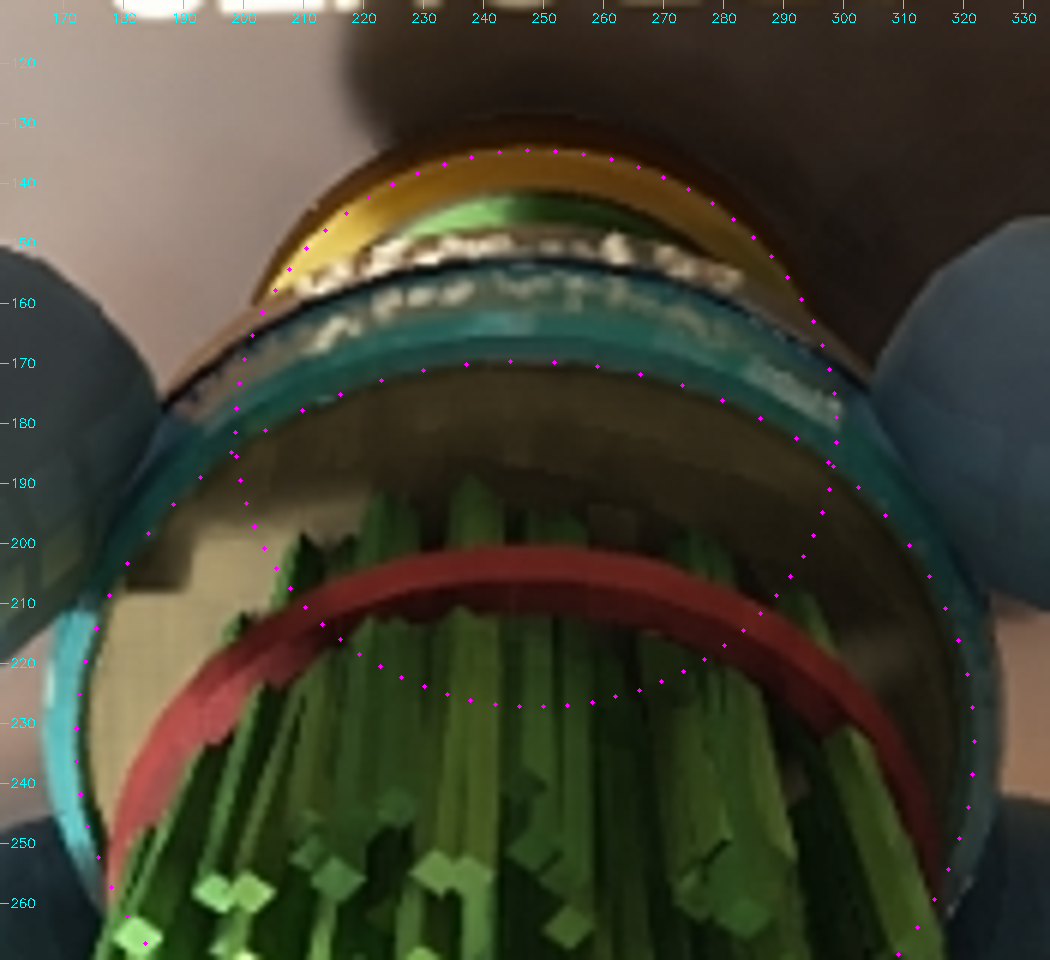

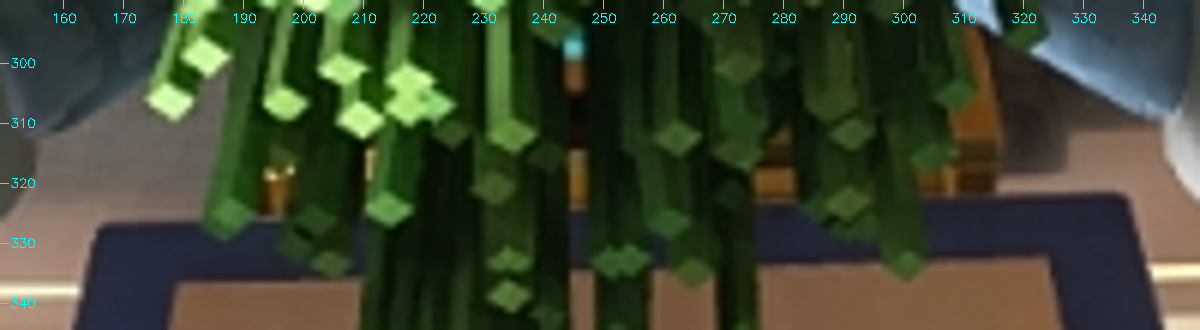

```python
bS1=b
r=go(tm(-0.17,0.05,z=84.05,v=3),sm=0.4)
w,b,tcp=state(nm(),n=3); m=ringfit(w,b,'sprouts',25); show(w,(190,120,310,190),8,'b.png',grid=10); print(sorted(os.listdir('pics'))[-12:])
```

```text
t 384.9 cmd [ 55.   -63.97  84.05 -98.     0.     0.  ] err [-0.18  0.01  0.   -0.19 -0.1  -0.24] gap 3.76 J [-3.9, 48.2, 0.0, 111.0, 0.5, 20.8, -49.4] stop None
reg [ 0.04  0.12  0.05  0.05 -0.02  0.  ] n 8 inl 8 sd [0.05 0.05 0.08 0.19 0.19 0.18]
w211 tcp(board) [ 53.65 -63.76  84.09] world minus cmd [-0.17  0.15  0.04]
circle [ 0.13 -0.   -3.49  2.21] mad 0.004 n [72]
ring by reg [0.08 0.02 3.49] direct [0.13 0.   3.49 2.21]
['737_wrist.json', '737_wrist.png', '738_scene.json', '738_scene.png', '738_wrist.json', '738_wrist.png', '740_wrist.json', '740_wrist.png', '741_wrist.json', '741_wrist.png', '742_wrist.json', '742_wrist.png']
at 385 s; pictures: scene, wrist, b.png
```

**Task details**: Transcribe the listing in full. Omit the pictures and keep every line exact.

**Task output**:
```python
bS1=b
r=go(tm(-0.17,0.05,z=84.05,v=3),sm=0.4)
w,b,tcp=state(nm(),n=3); m=ringfit(w,b,'sprouts',25); show(w,(190,120,310,190),8,'b.png',grid=10); print(sorted(os.listdir('pics'))[-12:])
```

```text
t 384.9 cmd [ 55.   -63.97  84.05 -98.     0.     0.  ] err [-0.18  0.01  0.   -0.19 -0.1  -0.24] gap 3.76 J [-3.9, 48.2, 0.0, 111.0, 0.5, 20.8, -49.4] stop None
reg [ 0.04  0.12  0.05  0.05 -0.02  0.  ] n 8 inl 8 sd [0.05 0.05 0.08 0.19 0.19 0.18]
w211 tcp(board) [ 53.65 -63.76  84.09] world minus cmd [-0.17  0.15  0.04]
circle [ 0.13 -0.   -3.49  2.21] mad 0.004 n [72]
ring by reg [0.08 0.02 3.49] direct [0.13 0.   3.49 2.21]
['737_wrist.json', '737_wrist.png', '738_scene.json', '738_scene.png', '738_wrist.json', '738_wrist.png', '740_wrist.json', '740_wrist.png', '741_wrist.json', '741_wrist.png', '742_wrist.json', '742_wrist.png']
at 385 s; pictures: scene, wrist, b.png
```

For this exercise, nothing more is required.